Talking Big Ideas.
“I love people.”
~ Charlie Kirk
Like you, I’m still reeling from the murder of Charlie Kirk. A young father, a public voice, shot in the neck by a sniper while speaking peacefully at a college campus. It was depraved and evil.
Just before the attack, Angel Eduardo from the Foundation for Individual Rights and Expression (FIRE) warned of a dangerous rise in college students who say violence is justified to stop speech.
Too many in this country confuse violence and speech. They are not related. They stand on opposite sides of a chasm. Greg Lukianoff, president of FIRE, said it best in his recent TED talk: “Free speech is not violence. It is the best alternative to violence ever invented.”
Free speech is the foundation of civilization. Violence is its undoing. Charlie Kirk stood on the side of speech and faced his opponents in peace.

I admire his courage to say what he truly thought, even when unpopular. I admire his commitment to meet opponents in peace. And I admire his clarity of thought, his articulate speech, and his choice of dialogue over violence.
In this way, he remains a model for us all.
That commitment to speech is what I’ve built my own life around. I started a business that helps people speak in public. It’s scary enough without adding the increasingly common heckler’s veto, where the loud few shout others down. But the assassin’s veto is intolerable. We cannot accept a society where violence decides who may speak.
When talking peacefully risks death, free speech is lost. And with it so is pluralism, the simple idea that people with different beliefs can live, speak, and work together in peace. When we lose speech and pluralism, we lose the foundations of a free society.
History shows where this path leads. Human flourishing is predicated on inclusive institutions that protect speech and pluralism. To permit violence against peaceful speech is to risk it all.
The way forward is clear: reject violence, protect speech, and engage in peaceful dialogue with those who think different than you.
I went online to read about Kirk’s shooting to discover a gunman had also struck a school in my state. When I hear of these tragedies, when I see people online celebrate death, it feels, in that moment, the world has gone to hell and people have lost their minds.

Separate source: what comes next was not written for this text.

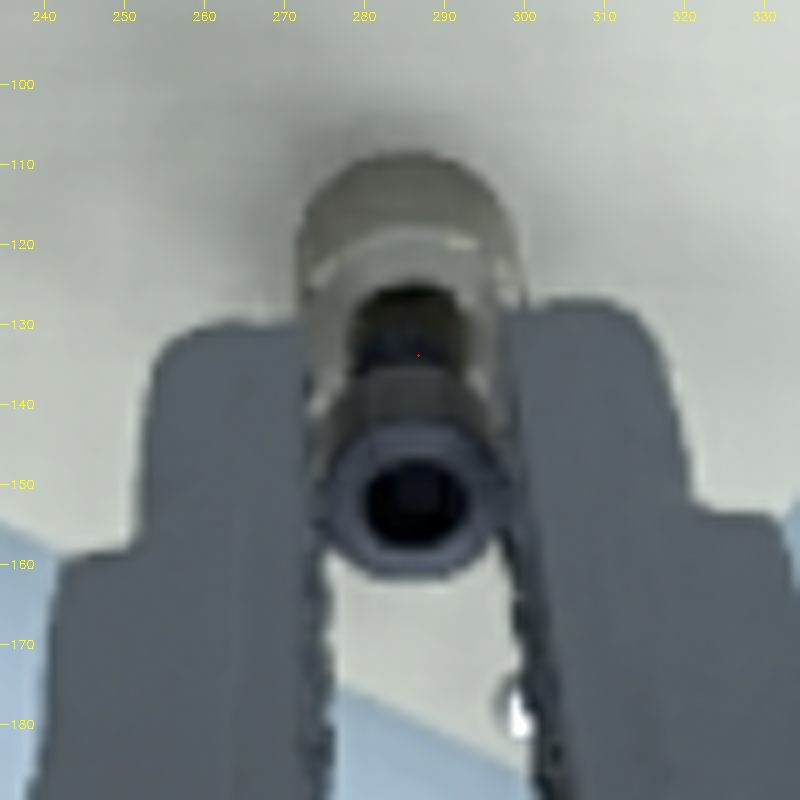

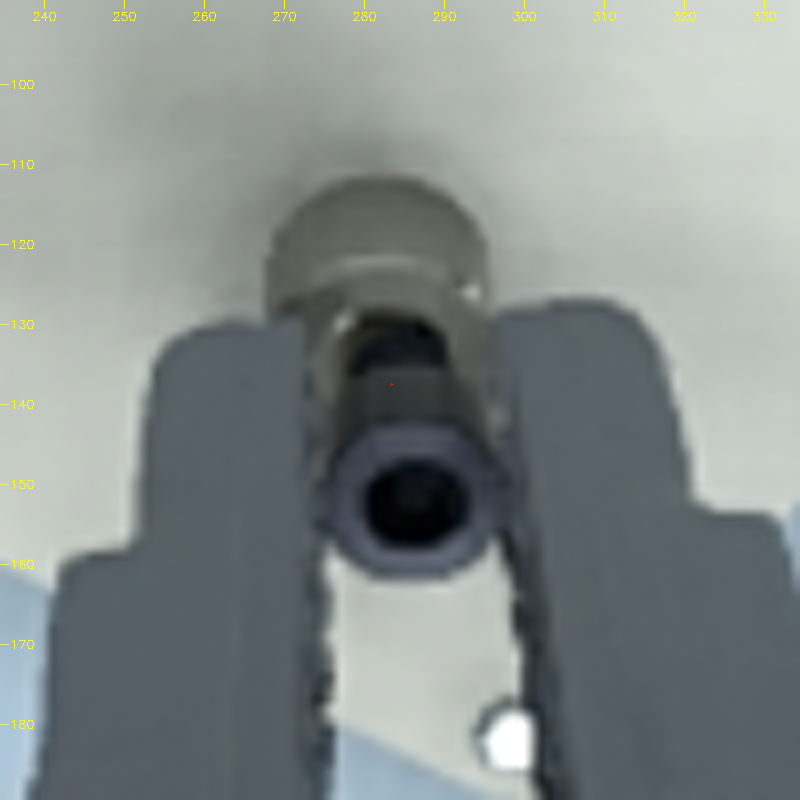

The truth is most of us are safe. And most of us are horrified by murder. A few are violent, a few more rage online, and social media makes them sound like a multitude. But they are not. They are the few. And they do not define us. Across the country, Democrats and Republicans united to meet Kirk’s death with grief. College Democrats and Republicans stood together to condemn the violence. In New York, the Yankees paused to honor Kirk’s life:

His death came on the eve of September 11th. I was living in New York on the third anniversary of the attacks. I’ll never forget that night as I sat on the bank of the Potomac River and watched two massive lights from Manhattan cut into the sky.
I’m no longer in New York. But every year, on September 11, I keep a ritual. I watch BOATLIFT. I encourage you to join me for twelve minutes that reveal the truth of tragedy: the vast majority of men and women stay civil, and many rise as heroes.
Some commit evil. That is true. But most of us are good – and this goodness endures only when we are vigilant to protect the institutions that make it possible.